I begin by asking whether living wage laws may lead to detectable increases in wages at the lower end of the wage or skill distribution. While such effects are readily detectable with respect to minimum wages, the question arises with respect to living wages because of the low fraction of workers covered, and because of questions about enforcement. (22) The evidence points to sizable effects of living wage ordinances on the wages of low-wage workers in the cities in which these ordinances are enacted. In fact, the magnitudes of the estimated wage effects (elasticities of approximately 0.07 for workers in the bottom tenth of the wage distribution) are much larger than would be expected based on the apparently limited coverage of city contractors by most living wage laws. Additional analyses that help reconcile these large effects indicate that the effects are driven by cities in which the coverage of living wage laws is more broad, that is, cities that impose living wages on employers receiving business assistance from the city. (23)
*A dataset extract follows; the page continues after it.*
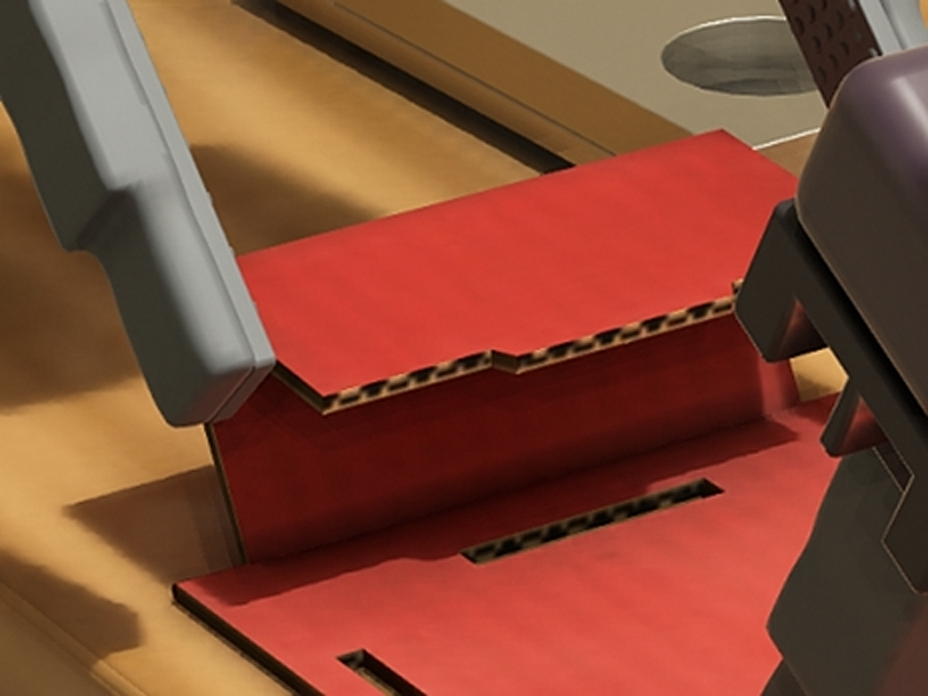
As with minimum wages, the potential gains from higher wages may be offset by reduced employment opportunities. Overall, evidence of disemployment effects is weaker than the evidence of positive wage effects. Nonetheless, disemployment effects tend to appear precisely for the type of living wage laws that generate positive wage effects, in particular, for low-skill workers covered by the broader laws that apply to employers receiving business assistance. Thus, as economic theory would lead us to expect, living wage laws present a trade-off between wages and employment.

This sets the stage for weighing these competing effects, in particular examining the effect of living wage laws on poverty in the urban areas in which they are implemented. Overall, the evidence suggests that living wages may be modestly successful at reducing urban poverty in the cities that have adopted such legislation. In particular, the probability that families have incomes below the poverty line falls in relative terms in cities that pass living wage laws. (24) Paralleling the findings for wage and employment effects, the impact on poverty arises only for the broader living wage laws that cover employers receiving business assistance from cities.
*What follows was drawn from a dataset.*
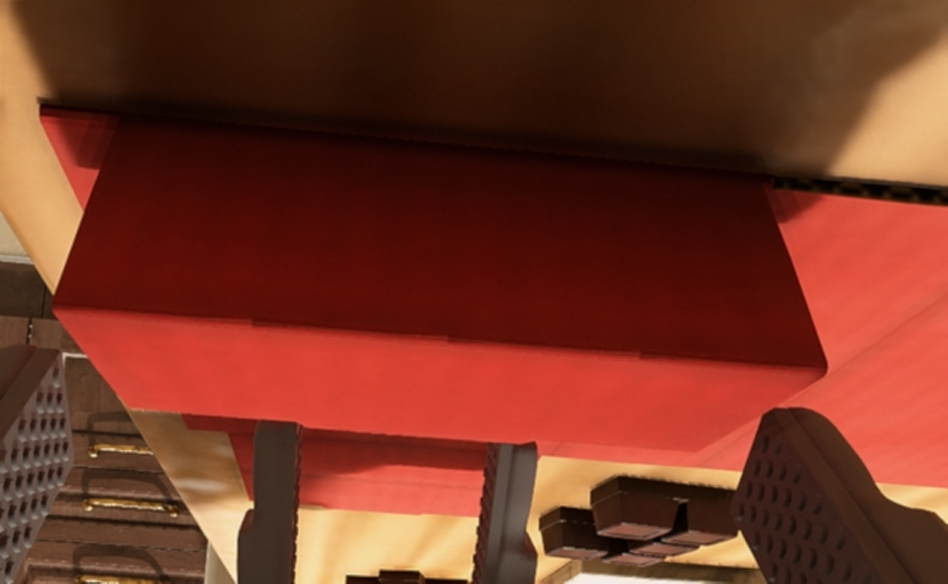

In interpreting this evidence, it is important to keep two things in mind. First, while economic theory predicts that raising mandated wage floors will lead to some employment reductions, it makes no predictions whatsoever regarding the effects of living wages on the distribution of family incomes, or on poverty specifically. The distributional effects depend on both the magnitudes of the wage and employment effects, and on their incidence throughout the family income distribution. Second, and following from this same point, there is no contradiction between the evidence that living wages reduce poverty and that minimum wages increase poverty. The gains and losses from living wages may be of quite different magnitudes, and fall at different points in the distribution of family income than do the gains and losses from minimum wages; this depends in part on the types of workers who are affected by these alternative mandated wage floors. Obviously, though, an important area for future research is to parse out the wage and employment effects of minimum wages and living wages at different points in the distribution of family incomes.
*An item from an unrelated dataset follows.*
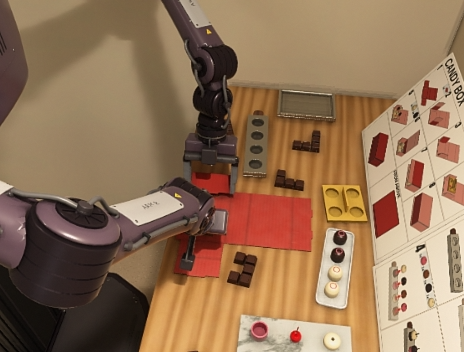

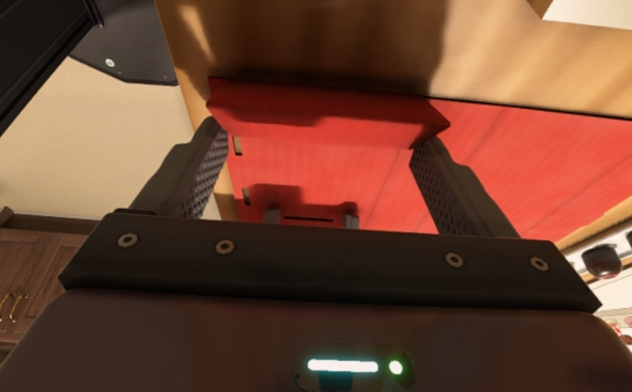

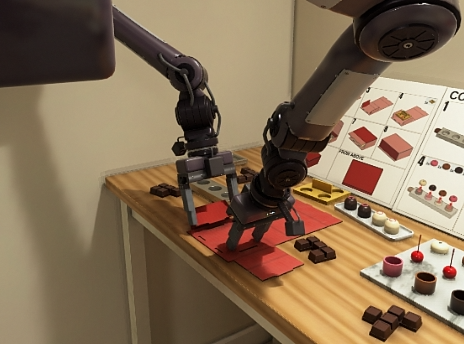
Of course a finding that living wage laws reduce poverty does not necessarily imply that these laws increase economic welfare overall (or vice versa). Living wage laws, like all tax and transfer schemes, generally entail some inefficiencies that may reduce welfare relative to the most efficient such scheme. Finally, there is another reason to adopt a cautious view regarding living wages. As already noted, the effects of living wages appear only for broader living wage laws covering employers receiving business or financial assistance. The narrower contractor-only laws have no detectable effects. This raises a puzzle. Why, despite the anti-poverty rhetoric of living wage campaigns, do they often result in passage of narrow contractor-only laws that may cover a very small share of the workforce?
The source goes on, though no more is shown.